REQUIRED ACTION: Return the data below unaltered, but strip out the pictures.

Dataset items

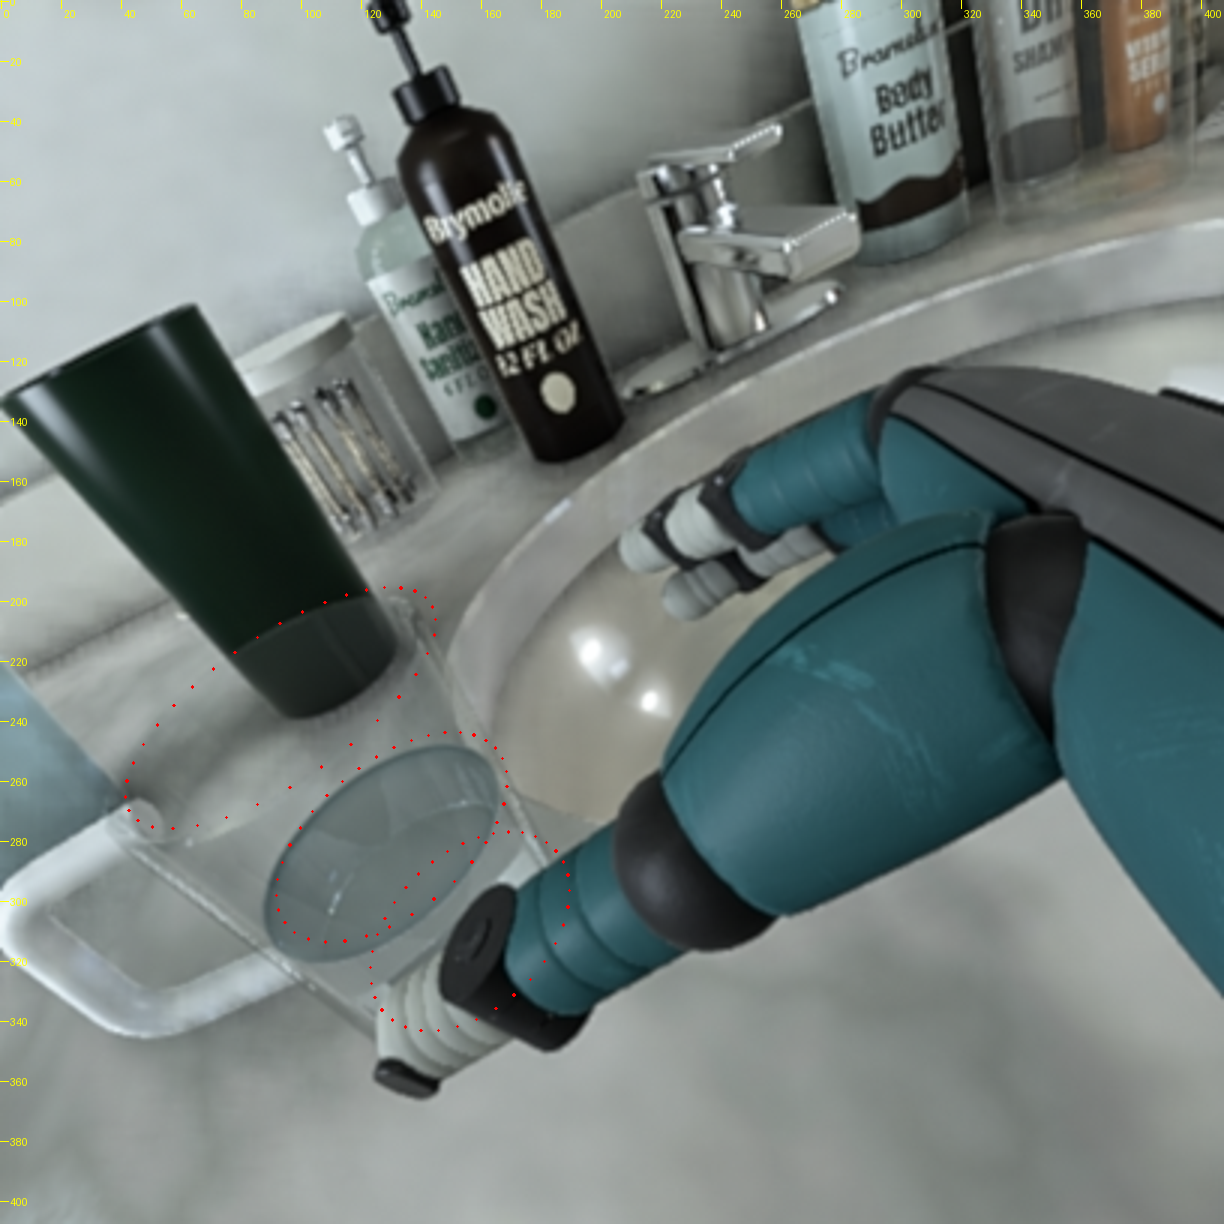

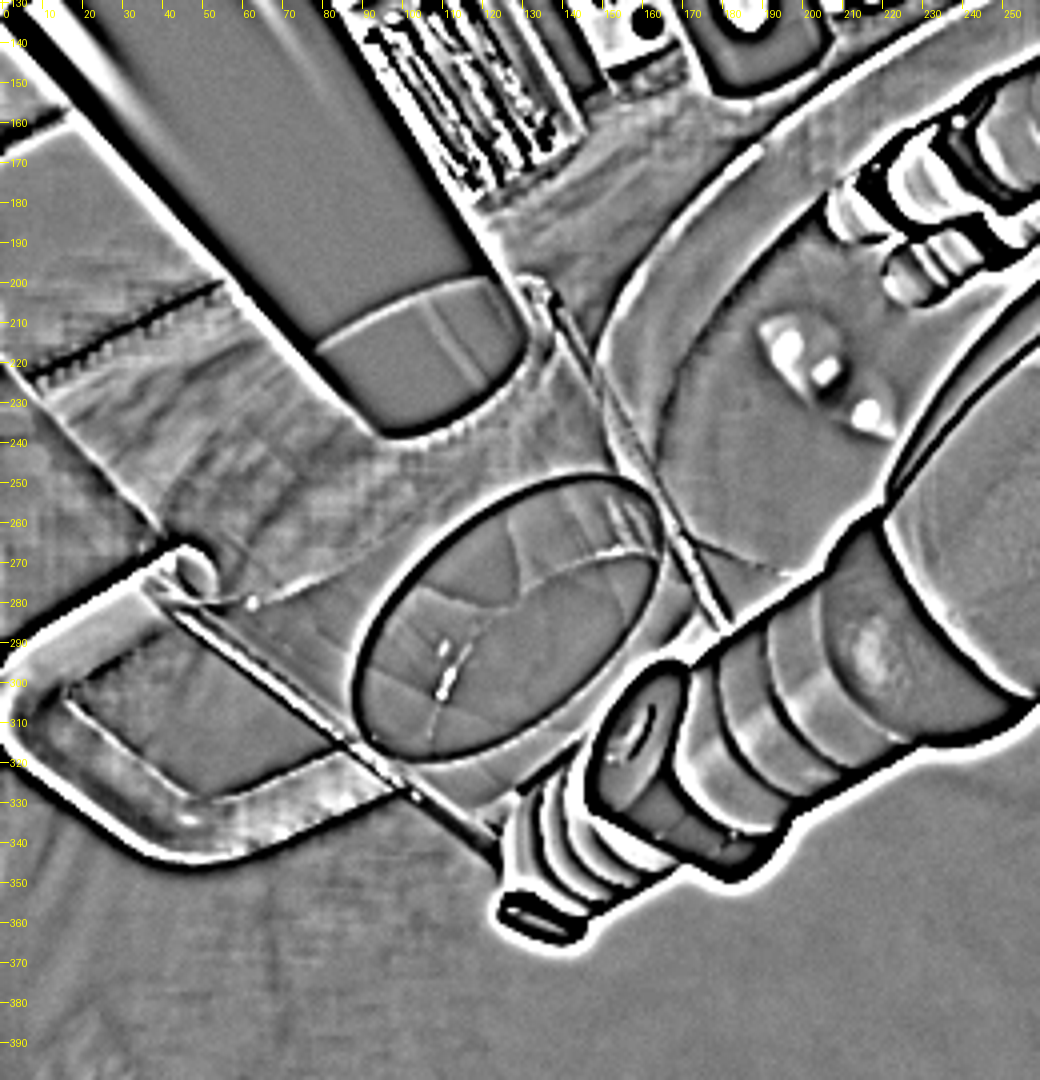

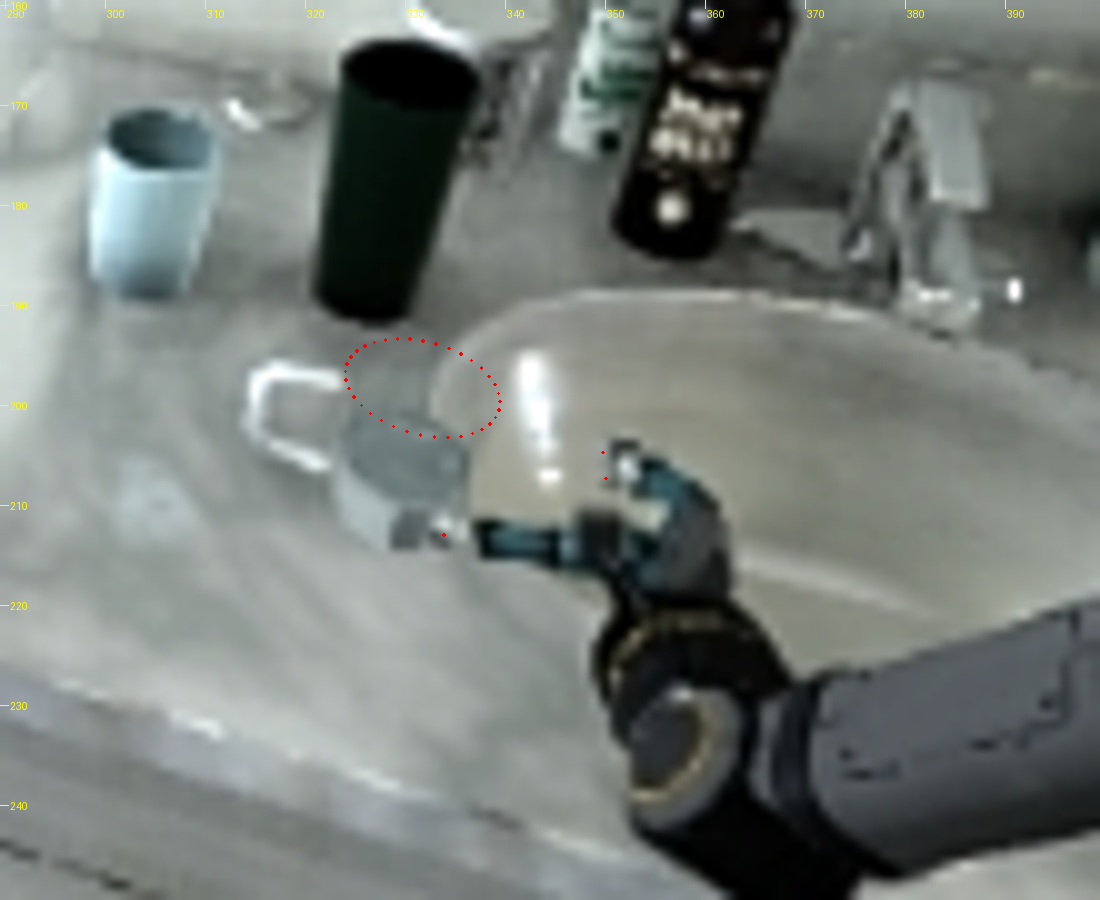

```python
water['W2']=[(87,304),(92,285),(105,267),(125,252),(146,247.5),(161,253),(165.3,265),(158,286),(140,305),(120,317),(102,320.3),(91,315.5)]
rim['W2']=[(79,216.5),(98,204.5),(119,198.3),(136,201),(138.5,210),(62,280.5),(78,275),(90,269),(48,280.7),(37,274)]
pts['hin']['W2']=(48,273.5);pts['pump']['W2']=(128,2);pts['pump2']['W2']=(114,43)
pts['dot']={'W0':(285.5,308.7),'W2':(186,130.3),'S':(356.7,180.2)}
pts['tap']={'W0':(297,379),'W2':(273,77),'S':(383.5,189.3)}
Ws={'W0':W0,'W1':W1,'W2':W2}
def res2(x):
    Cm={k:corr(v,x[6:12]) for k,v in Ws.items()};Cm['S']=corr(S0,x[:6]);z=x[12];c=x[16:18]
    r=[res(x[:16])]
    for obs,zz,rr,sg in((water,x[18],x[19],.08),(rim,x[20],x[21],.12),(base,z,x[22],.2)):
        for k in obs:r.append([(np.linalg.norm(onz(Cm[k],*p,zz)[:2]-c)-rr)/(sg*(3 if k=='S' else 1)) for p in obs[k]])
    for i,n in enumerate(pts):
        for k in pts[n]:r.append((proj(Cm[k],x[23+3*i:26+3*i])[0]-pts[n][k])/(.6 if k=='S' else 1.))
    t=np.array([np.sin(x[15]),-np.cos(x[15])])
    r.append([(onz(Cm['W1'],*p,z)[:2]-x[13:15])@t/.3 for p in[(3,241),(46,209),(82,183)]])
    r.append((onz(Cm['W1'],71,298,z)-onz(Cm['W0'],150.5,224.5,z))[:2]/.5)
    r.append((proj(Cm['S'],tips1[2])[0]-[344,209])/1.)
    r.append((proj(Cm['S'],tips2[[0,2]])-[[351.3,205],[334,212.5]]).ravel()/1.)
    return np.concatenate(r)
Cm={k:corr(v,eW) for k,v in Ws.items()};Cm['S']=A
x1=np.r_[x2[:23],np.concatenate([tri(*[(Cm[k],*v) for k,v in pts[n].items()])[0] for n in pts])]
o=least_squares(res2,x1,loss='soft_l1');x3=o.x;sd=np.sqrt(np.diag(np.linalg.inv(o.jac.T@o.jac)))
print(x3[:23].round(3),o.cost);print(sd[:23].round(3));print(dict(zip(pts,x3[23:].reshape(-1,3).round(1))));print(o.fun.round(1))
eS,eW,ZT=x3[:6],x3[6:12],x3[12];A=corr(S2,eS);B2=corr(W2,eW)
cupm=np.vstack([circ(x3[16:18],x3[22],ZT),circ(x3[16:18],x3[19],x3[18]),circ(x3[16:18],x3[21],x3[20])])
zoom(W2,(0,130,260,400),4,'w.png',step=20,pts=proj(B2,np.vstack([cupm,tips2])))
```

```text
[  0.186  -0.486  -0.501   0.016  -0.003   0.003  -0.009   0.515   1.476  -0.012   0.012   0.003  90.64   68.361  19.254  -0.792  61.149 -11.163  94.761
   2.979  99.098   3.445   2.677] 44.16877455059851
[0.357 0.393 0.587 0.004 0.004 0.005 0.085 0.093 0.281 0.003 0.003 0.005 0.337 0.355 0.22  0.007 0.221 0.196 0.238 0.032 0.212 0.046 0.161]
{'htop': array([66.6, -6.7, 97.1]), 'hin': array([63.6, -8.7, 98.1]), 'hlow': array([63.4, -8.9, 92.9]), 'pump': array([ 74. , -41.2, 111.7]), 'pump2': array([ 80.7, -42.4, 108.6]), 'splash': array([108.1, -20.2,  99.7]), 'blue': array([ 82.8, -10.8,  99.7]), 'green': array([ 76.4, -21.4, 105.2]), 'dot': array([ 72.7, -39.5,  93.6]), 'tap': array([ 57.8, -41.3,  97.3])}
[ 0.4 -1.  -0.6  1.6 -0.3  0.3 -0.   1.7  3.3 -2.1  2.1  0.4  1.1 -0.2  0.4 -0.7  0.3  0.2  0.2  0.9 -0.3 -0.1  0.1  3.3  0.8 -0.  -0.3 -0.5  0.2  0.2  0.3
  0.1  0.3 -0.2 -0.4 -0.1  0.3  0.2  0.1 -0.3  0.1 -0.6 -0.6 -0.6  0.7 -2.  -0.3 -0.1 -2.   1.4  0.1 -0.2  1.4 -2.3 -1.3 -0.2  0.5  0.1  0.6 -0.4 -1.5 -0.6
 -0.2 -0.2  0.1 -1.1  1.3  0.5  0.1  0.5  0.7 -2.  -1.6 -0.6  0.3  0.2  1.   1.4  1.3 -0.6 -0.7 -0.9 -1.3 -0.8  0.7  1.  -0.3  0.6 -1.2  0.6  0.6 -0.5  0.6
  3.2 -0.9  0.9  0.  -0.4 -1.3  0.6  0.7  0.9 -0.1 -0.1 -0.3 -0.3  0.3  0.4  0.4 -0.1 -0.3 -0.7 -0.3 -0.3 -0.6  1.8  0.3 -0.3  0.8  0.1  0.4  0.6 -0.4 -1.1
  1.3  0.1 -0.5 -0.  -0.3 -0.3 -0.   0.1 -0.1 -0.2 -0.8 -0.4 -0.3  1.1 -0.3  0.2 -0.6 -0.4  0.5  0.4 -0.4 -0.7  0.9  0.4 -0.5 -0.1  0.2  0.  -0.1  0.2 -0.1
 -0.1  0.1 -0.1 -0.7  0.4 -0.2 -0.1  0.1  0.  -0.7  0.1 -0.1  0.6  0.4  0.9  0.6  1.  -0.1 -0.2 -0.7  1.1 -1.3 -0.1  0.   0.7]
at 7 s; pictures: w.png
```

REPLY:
```python
water['W2']=[(87,304),(92,285),(105,267),(125,252),(146,247.5),(161,253),(165.3,265),(158,286),(140,305),(120,317),(102,320.3),(91,315.5)]
rim['W2']=[(79,216.5),(98,204.5),(119,198.3),(136,201),(138.5,210),(62,280.5),(78,275),(90,269),(48,280.7),(37,274)]
pts['hin']['W2']=(48,273.5);pts['pump']['W2']=(128,2);pts['pump2']['W2']=(114,43)
pts['dot']={'W0':(285.5,308.7),'W2':(186,130.3),'S':(356.7,180.2)}
pts['tap']={'W0':(297,379),'W2':(273,77),'S':(383.5,189.3)}
Ws={'W0':W0,'W1':W1,'W2':W2}
def res2(x):
    Cm={k:corr(v,x[6:12]) for k,v in Ws.items()};Cm['S']=corr(S0,x[:6]);z=x[12];c=x[16:18]
    r=[res(x[:16])]
    for obs,zz,rr,sg in((water,x[18],x[19],.08),(rim,x[20],x[21],.12),(base,z,x[22],.2)):
        for k in obs:r.append([(np.linalg.norm(onz(Cm[k],*p,zz)[:2]-c)-rr)/(sg*(3 if k=='S' else 1)) for p in obs[k]])
    for i,n in enumerate(pts):
        for k in pts[n]:r.append((proj(Cm[k],x[23+3*i:26+3*i])[0]-pts[n][k])/(.6 if k=='S' else 1.))
    t=np.array([np.sin(x[15]),-np.cos(x[15])])
    r.append([(onz(Cm['W1'],*p,z)[:2]-x[13:15])@t/.3 for p in[(3,241),(46,209),(82,183)]])
    r.append((onz(Cm['W1'],71,298,z)-onz(Cm['W0'],150.5,224.5,z))[:2]/.5)
    r.append((proj(Cm['S'],tips1[2])[0]-[344,209])/1.)
    r.append((proj(Cm['S'],tips2[[0,2]])-[[351.3,205],[334,212.5]]).ravel()/1.)
    return np.concatenate(r)
Cm={k:corr(v,eW) for k,v in Ws.items()};Cm['S']=A
x1=np.r_[x2[:23],np.concatenate([tri(*[(Cm[k],*v) for k,v in pts[n].items()])[0] for n in pts])]
o=least_squares(res2,x1,loss='soft_l1');x3=o.x;sd=np.sqrt(np.diag(np.linalg.inv(o.jac.T@o.jac)))
print(x3[:23].round(3),o.cost);print(sd[:23].round(3));print(dict(zip(pts,x3[23:].reshape(-1,3).round(1))));print(o.fun.round(1))
eS,eW,ZT=x3[:6],x3[6:12],x3[12];A=corr(S2,eS);B2=corr(W2,eW)
cupm=np.vstack([circ(x3[16:18],x3[22],ZT),circ(x3[16:18],x3[19],x3[18]),circ(x3[16:18],x3[21],x3[20])])
zoom(W2,(0,130,260,400),4,'w.png',step=20,pts=proj(B2,np.vstack([cupm,tips2])))
```

```text
[  0.186  -0.486  -0.501   0.016  -0.003   0.003  -0.009   0.515   1.476  -0.012   0.012   0.003  90.64   68.361  19.254  -0.792  61.149 -11.163  94.761
   2.979  99.098   3.445   2.677] 44.16877455059851
[0.357 0.393 0.587 0.004 0.004 0.005 0.085 0.093 0.281 0.003 0.003 0.005 0.337 0.355 0.22  0.007 0.221 0.196 0.238 0.032 0.212 0.046 0.161]
{'htop': array([66.6, -6.7, 97.1]), 'hin': array([63.6, -8.7, 98.1]), 'hlow': array([63.4, -8.9, 92.9]), 'pump': array([ 74. , -41.2, 111.7]), 'pump2': array([ 80.7, -42.4, 108.6]), 'splash': array([108.1, -20.2,  99.7]), 'blue': array([ 82.8, -10.8,  99.7]), 'green': array([ 76.4, -21.4, 105.2]), 'dot': array([ 72.7, -39.5,  93.6]), 'tap': array([ 57.8, -41.3,  97.3])}
[ 0.4 -1.  -0.6  1.6 -0.3  0.3 -0.   1.7  3.3 -2.1  2.1  0.4  1.1 -0.2  0.4 -0.7  0.3  0.2  0.2  0.9 -0.3 -0.1  0.1  3.3  0.8 -0.  -0.3 -0.5  0.2  0.2  0.3
  0.1  0.3 -0.2 -0.4 -0.1  0.3  0.2  0.1 -0.3  0.1 -0.6 -0.6 -0.6  0.7 -2.  -0.3 -0.1 -2.   1.4  0.1 -0.2  1.4 -2.3 -1.3 -0.2  0.5  0.1  0.6 -0.4 -1.5 -0.6
 -0.2 -0.2  0.1 -1.1  1.3  0.5  0.1  0.5  0.7 -2.  -1.6 -0.6  0.3  0.2  1.   1.4  1.3 -0.6 -0.7 -0.9 -1.3 -0.8  0.7  1.  -0.3  0.6 -1.2  0.6  0.6 -0.5  0.6
  3.2 -0.9  0.9  0.  -0.4 -1.3  0.6  0.7  0.9 -0.1 -0.1 -0.3 -0.3  0.3  0.4  0.4 -0.1 -0.3 -0.7 -0.3 -0.3 -0.6  1.8  0.3 -0.3  0.8  0.1  0.4  0.6 -0.4 -1.1
  1.3  0.1 -0.5 -0.  -0.3 -0.3 -0.   0.1 -0.1 -0.2 -0.8 -0.4 -0.3  1.1 -0.3  0.2 -0.6 -0.4  0.5  0.4 -0.4 -0.7  0.9  0.4 -0.5 -0.1  0.2  0.  -0.1  0.2 -0.1
 -0.1  0.1 -0.1 -0.7  0.4 -0.2 -0.1  0.1  0.  -0.7  0.1 -0.1  0.6  0.4  0.9  0.6  1.  -0.1 -0.2 -0.7  1.1 -1.3 -0.1  0.   0.7]
at 7 s; pictures: w.png
```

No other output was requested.